A afirmação incluída no poema “vai citar o exemplo por este Brasil afora” foi a mensagem que mais repercutiu em meio aos posseiros e trabalhadores rurais em Itapuranga, e também em outras regiões. A conquista dos posseiros do Córrego da Onça se tornou exemplo a ser seguido por outros homens e mulheres que estavam sendo injustiçados e expropriados de suas terras.

Várias narrativas produzidas por algumas mulheres posseiras reafirmaram categoricamente que a terra deveria ficar com eles, mesmo porque era ali que nasceram e foram criados. Nesse sentido D. Preta, em entrevista, afirma:

nós pensávamos que a terra era nossa, pois nós tínhamos sido nascidos e criados aqui, e eu não lembro que Fiote tivesse terra aqui não. Agora, quando a gente é mais nova, a gente pensa pouco, ficava naquela: o que é que esse homem já vem fazer, tirar nós daqui, ele num tem terra. Aqui nós falávamos assim. Ah! Nós sofremos demais, precisa de ver.

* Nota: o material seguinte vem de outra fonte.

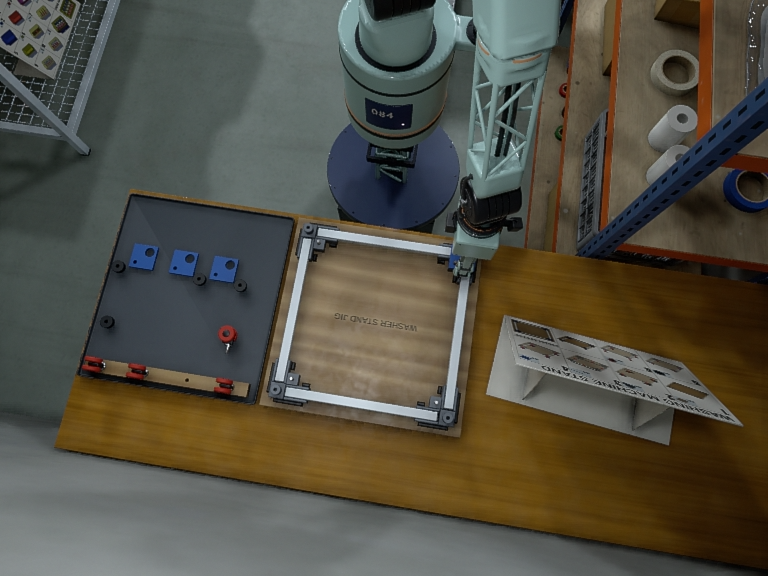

As experiências anteriores vividas por estes homens e mulheres foram fundamentais para a vitória da permanência na posse da terra na Fazenda Córrego da Onça. Essas 32 famílias tiveram que se opor ao Poder Judiciário, ao executivo e ao poder econômico, além de enfrentar algumas propostas então levantadas pelo sindicato, sobre a legalidade do direito de Fiote Caiado em relação àquelas terras.

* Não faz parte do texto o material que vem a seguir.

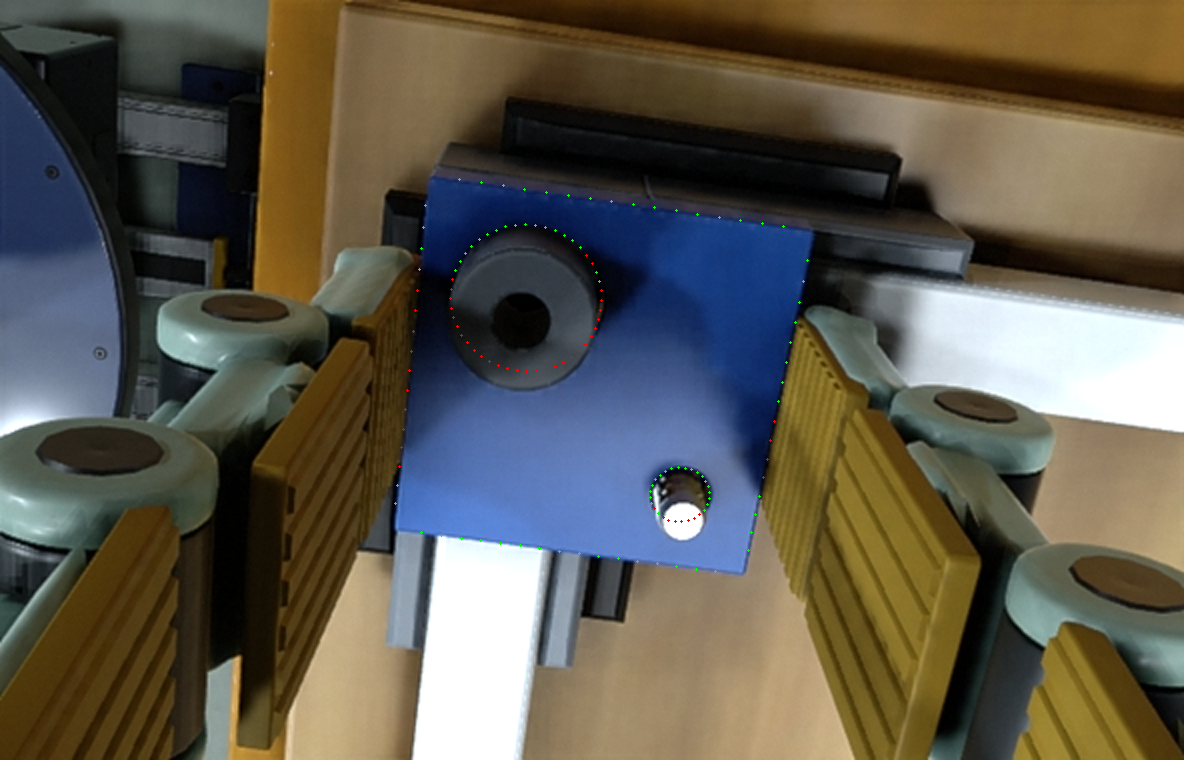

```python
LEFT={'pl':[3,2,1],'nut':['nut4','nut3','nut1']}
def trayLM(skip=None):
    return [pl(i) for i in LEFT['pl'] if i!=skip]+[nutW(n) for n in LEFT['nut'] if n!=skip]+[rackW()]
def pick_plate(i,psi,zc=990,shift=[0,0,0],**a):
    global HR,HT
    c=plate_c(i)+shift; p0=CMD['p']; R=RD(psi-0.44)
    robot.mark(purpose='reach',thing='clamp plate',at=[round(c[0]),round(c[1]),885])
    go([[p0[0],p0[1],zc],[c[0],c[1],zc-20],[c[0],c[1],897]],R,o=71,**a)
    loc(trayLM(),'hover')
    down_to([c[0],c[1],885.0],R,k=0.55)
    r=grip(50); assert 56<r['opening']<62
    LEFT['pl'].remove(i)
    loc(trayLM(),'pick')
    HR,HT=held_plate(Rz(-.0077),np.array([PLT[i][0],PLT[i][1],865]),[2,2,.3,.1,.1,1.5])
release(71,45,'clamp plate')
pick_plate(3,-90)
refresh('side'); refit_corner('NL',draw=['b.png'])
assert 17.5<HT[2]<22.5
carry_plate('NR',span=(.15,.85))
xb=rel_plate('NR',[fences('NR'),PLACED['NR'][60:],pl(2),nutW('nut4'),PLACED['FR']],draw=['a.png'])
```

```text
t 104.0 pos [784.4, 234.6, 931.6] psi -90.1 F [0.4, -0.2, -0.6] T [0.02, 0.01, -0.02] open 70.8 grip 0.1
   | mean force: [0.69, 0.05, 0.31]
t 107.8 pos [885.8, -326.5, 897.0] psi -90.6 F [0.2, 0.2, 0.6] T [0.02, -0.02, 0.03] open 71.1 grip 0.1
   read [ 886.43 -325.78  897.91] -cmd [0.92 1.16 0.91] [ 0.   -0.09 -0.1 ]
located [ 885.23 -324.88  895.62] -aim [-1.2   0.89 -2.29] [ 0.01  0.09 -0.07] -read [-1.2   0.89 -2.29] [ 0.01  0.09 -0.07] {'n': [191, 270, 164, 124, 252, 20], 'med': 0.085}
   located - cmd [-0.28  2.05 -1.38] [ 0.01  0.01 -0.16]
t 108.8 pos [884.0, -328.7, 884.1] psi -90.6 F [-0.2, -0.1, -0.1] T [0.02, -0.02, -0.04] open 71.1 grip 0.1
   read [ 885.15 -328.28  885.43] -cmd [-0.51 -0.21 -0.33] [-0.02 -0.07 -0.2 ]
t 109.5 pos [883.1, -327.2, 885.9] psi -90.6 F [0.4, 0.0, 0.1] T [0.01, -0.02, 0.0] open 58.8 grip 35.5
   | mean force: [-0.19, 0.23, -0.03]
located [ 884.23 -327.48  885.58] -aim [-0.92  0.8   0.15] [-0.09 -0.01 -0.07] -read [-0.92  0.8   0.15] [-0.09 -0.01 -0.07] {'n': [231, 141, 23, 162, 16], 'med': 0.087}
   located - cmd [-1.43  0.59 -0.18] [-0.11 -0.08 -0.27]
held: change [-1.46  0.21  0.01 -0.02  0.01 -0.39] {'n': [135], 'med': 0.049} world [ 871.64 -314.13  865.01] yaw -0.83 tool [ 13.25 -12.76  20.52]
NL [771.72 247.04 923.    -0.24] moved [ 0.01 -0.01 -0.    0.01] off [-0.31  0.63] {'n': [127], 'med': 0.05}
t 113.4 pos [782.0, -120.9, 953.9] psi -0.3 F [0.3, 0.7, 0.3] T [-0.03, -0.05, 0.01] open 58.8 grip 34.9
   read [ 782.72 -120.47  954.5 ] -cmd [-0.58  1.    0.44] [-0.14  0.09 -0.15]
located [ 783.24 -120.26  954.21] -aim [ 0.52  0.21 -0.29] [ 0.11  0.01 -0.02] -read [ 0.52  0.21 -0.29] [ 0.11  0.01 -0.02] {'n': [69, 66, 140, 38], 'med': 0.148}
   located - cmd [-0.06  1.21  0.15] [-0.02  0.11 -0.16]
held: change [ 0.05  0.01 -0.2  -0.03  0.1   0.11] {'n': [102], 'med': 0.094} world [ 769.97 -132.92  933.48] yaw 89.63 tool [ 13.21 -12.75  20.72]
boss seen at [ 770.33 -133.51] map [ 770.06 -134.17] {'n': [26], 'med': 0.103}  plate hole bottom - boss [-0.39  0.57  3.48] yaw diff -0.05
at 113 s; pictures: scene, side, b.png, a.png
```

Orlando Tomazini, médico e um dos interlocutores dos posseiros da Fazenda Córrego da Onça, analisou em versos a história e a tomada de decisão dos posseiros da referida fazenda, fazendo uma excelente interpretação do fato ocorrido:

Tem injustiça acontecendo aqui Com os posseiros da banda da serra, E não adianta esconder que eu vi, Foram expulsos de suas terras. Sem o trabalho, para onde vão?

Aumentar as filas de quem perde o chão. Estamos aqui para denunciar

Esta estrutura de dominação Que até impede de trabalhar

Quem sempre na vida só lavrou o chão. Foi a própria lei que praticou o ato, Não foi o capricho do destino não. Por isso agora contamos o fato Para impedir esta situação.

Vinte e sete anos a posse mais nova, Dezessete só de usucapião,

As benfeitorias são a grande prova, Quem tem o direito não é o patrão. Mas a lei tampou os olhos dos posseiros Pra poder ditar uma sentença errada, Só porque ainda mais vale o dinheiro, Que o pobre cabloco grudado na enxada. Quarenta família sem as suas terras, Mais um fazendeiro com terras demais. Este fato só uma verdade encerra: Será que estas terras vão virar capim, No lugar do milho, arroz e o feijão? A justiça injusta decretou que sim. Só o povo unido pode dizer NÃO!